Amicus Brief Filed in Texas v. United States on Behalf of Cato Institute and Law Professors

January 8th, 2015

Through a policy known as Deferred Action for Parental Accountability (“DAPA”), President Obama has postponed deportations for over 4 million aliens, entitling them with work authorizations. This unilateral action is good policy, bad law, and terrible precedent. But more importantly it is unlawful. Texas, and 24 other states have filed a lawsuit challenging DAPA. A motion for a preliminary injunction is pending before the Southern District of Texas, Brownsville Division. I joined an amicus brief on behalf of The Cato Institute, along with Professors Jeremy Rabkin and Peter Margulies, supporting the plaintiffs.

In short, our argument is that the President’s actions are not consistent with congressional policy. The President defends his policy by citing past deferrals for (1) battered and abused aliens, (2) aliens involved in human trafficking, (3) foreign students affected by Hurricane Katrina, and (4) widows of U.S. Citizens.

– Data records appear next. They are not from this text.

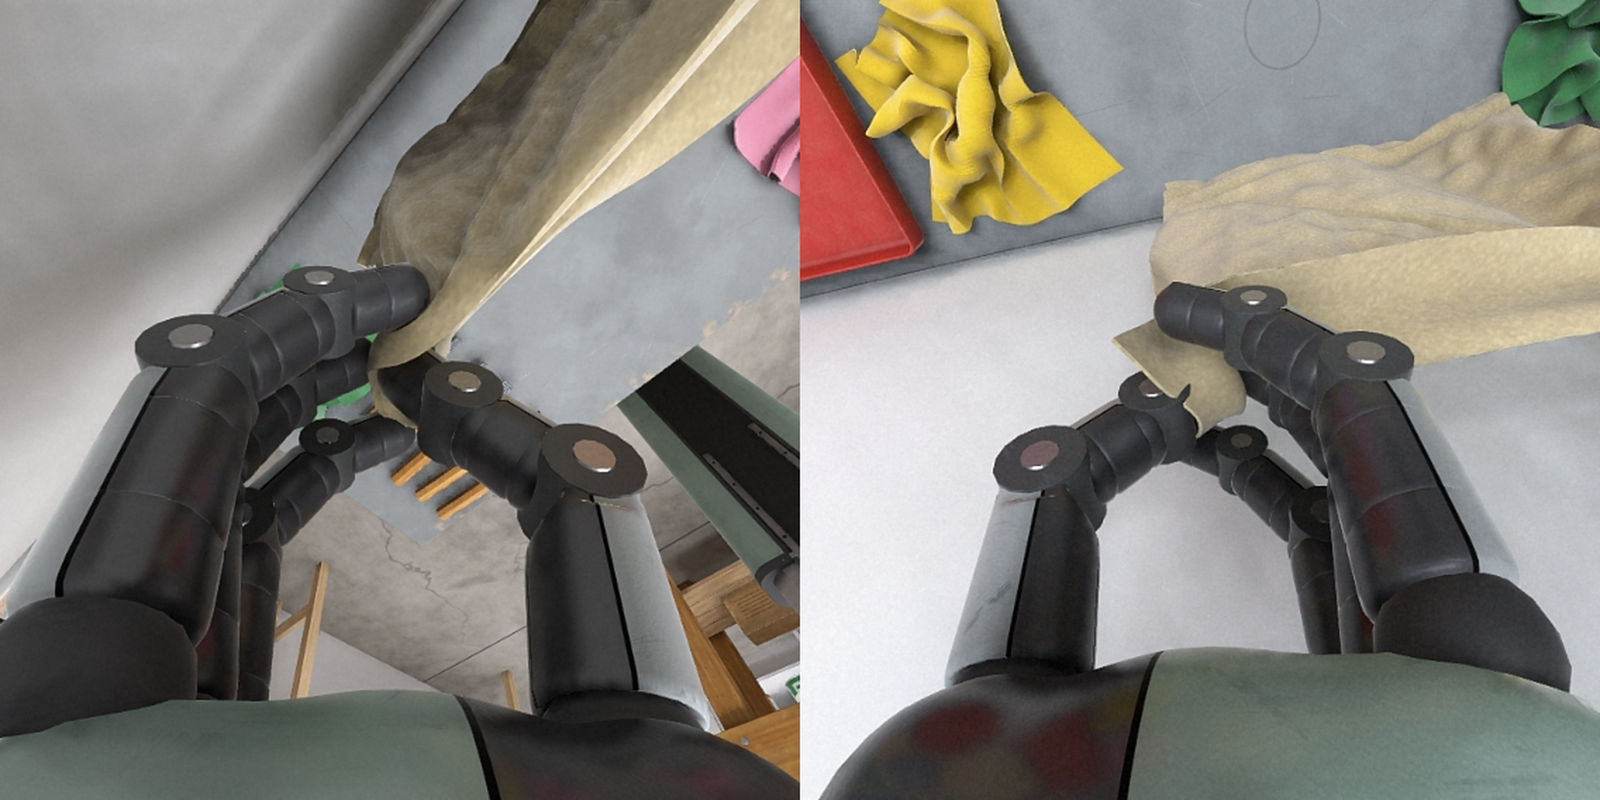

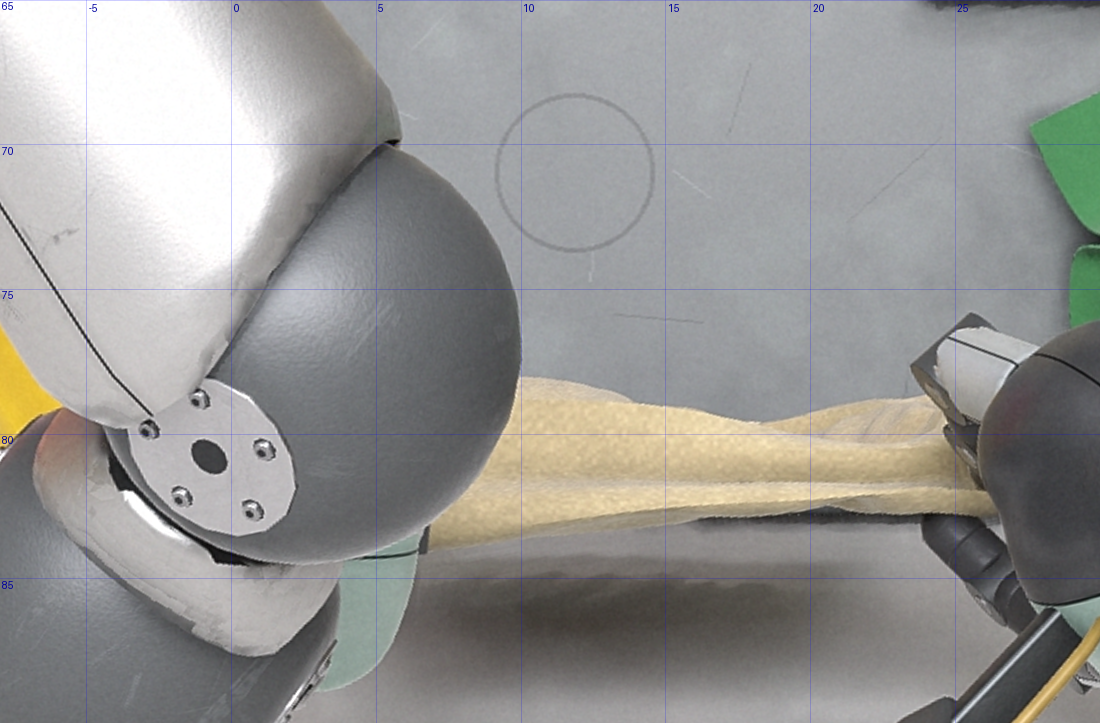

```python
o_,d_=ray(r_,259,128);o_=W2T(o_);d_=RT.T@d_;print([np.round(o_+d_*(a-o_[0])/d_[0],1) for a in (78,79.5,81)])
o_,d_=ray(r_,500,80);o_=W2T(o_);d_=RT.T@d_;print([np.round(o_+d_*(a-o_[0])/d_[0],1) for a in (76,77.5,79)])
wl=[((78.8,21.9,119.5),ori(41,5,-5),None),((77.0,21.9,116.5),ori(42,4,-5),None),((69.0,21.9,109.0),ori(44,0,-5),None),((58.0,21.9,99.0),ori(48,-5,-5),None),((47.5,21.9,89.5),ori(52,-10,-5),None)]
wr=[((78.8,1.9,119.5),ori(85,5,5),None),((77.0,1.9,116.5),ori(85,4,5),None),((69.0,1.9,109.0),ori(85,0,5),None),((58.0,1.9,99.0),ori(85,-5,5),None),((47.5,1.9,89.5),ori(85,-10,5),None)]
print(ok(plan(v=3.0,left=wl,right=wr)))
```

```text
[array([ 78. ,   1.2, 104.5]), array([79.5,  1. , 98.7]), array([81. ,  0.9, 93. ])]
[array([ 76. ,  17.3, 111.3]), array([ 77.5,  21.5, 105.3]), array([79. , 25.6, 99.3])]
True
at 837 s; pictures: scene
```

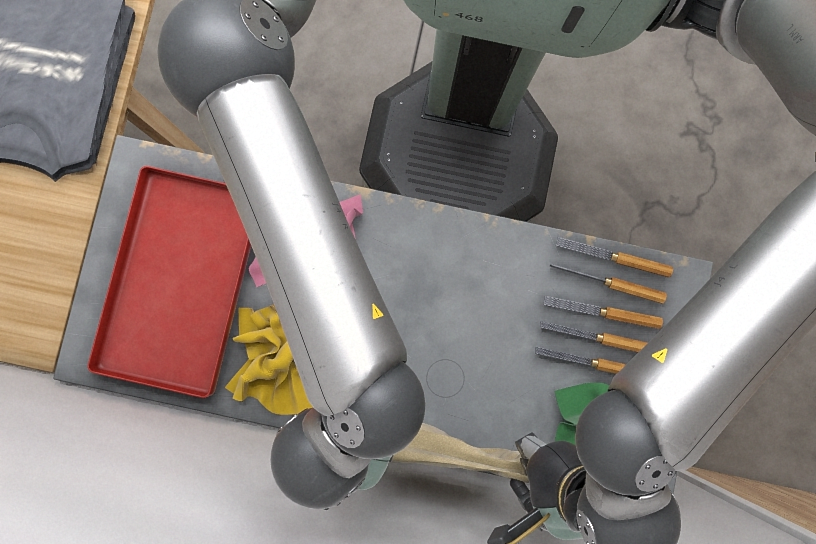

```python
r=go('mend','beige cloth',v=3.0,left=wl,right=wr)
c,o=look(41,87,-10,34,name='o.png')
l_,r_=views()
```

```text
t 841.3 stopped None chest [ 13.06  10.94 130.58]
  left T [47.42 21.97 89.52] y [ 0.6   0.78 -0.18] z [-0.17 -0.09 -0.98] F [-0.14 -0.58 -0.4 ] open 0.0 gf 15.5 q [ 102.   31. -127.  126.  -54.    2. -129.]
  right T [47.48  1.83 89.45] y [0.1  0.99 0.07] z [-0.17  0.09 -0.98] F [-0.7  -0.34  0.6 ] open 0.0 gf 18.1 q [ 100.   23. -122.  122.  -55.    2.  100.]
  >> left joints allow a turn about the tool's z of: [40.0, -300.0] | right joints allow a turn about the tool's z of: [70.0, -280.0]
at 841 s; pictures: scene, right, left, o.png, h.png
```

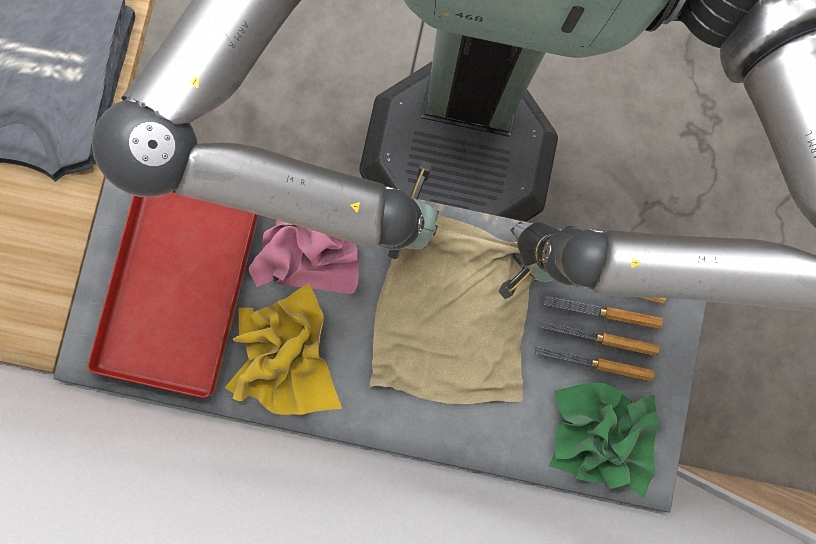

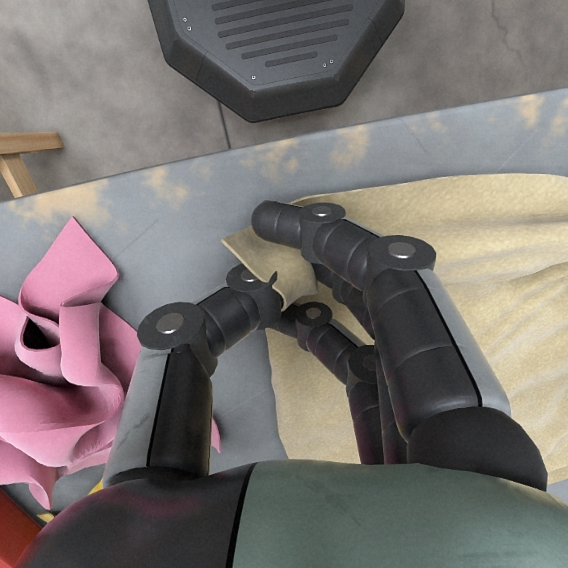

However, these deferred actions served as temporary bridges from one status to another, where benefits were construed as immediately arising post-deferred action. Further, all of these deferred actions were several orders of magnitude smaller than DAPA–in the tens of thousands, not in the millions. Most significantly, were all approved of by Congress.

None of these principles holds true for DAPA. This executive action represents a fundamental rewrite of the immigration laws that is inconsistent with the Congressional policy currently embodied in the INA. The Obama Administration stated the test directly in its own justification of the policy, “an agency’s enforcement decisions should be consonant with, rather than contrary to, the congressional policy underlying the statutes the agency is charged with administering.”

As I explain in my  new law review article in the Georgetown Law Journal Online, DAPA is contrary to, rather than consonant with the congressional policies underlying the INA. It is in palpable tension with the statute and the intent Congress evidenced in enacting the relevant provisions. In the architecture of separation of powers crafted by the Framers, unilateral executive action based solely on Congress’s resistance to the President’s policy preferences has no place.

While we agree that the immigration laws need to be overhauled, and we sympathize with the humanitarian plight facing undocumented aliens, the pathway designed by the Framers for implementing that policy agenda is clear: it goes through the halls of Congress. Unilateral exercises of power such as DAPA undermine that agenda, as well as the Framers’ scheme.